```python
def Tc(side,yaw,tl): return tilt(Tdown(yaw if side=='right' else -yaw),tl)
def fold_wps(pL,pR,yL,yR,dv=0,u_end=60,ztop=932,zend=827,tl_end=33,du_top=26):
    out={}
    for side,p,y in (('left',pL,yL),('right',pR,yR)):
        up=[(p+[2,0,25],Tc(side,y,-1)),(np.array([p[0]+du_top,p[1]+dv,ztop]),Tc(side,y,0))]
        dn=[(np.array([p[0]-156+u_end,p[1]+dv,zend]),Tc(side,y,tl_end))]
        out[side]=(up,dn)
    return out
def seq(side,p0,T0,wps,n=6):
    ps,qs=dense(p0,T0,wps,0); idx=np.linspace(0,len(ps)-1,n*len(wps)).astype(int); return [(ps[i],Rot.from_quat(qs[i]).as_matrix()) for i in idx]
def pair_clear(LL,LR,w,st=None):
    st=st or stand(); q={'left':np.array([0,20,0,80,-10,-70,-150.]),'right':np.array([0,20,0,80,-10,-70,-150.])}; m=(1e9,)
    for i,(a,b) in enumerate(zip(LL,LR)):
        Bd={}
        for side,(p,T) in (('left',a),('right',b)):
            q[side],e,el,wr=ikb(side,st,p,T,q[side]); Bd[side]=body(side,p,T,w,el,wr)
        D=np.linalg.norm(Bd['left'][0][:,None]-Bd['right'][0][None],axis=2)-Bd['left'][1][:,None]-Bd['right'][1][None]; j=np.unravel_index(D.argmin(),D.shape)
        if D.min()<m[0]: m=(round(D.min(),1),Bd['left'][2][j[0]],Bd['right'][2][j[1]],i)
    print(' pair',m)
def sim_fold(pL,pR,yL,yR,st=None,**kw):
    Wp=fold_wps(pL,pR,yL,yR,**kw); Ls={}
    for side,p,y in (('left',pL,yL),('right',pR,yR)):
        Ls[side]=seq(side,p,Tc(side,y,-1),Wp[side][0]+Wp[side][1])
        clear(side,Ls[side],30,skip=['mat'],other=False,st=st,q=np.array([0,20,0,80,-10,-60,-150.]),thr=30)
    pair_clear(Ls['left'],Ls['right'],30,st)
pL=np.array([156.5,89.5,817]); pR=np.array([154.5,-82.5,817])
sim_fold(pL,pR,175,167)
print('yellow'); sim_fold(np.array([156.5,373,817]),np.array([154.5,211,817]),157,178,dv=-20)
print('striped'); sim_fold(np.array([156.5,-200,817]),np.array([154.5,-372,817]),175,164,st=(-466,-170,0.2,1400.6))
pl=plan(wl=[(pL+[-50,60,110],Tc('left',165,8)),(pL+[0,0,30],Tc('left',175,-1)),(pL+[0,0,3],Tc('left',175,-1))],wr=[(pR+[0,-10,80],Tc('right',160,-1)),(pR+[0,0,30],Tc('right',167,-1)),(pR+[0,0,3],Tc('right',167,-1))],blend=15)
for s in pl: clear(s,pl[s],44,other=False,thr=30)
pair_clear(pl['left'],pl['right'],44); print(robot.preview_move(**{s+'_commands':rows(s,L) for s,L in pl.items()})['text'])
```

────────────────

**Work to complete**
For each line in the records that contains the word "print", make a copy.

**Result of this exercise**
    print(' pair',m)
print('yellow'); sim_fold(np.array([156.5,373,817]),np.array([154.5,211,817]),157,178,dv=-20)
print('striped'); sim_fold(np.array([156.5,-200,817]),np.array([154.5,-372,817]),175,164,st=(-466,-170,0.2,1400.6))
pair_clear(pl['left'],pl['right'],44); print(robot.preview_move(**{s+'_commands':rows(s,L) for s,L in pl.items()})['text'])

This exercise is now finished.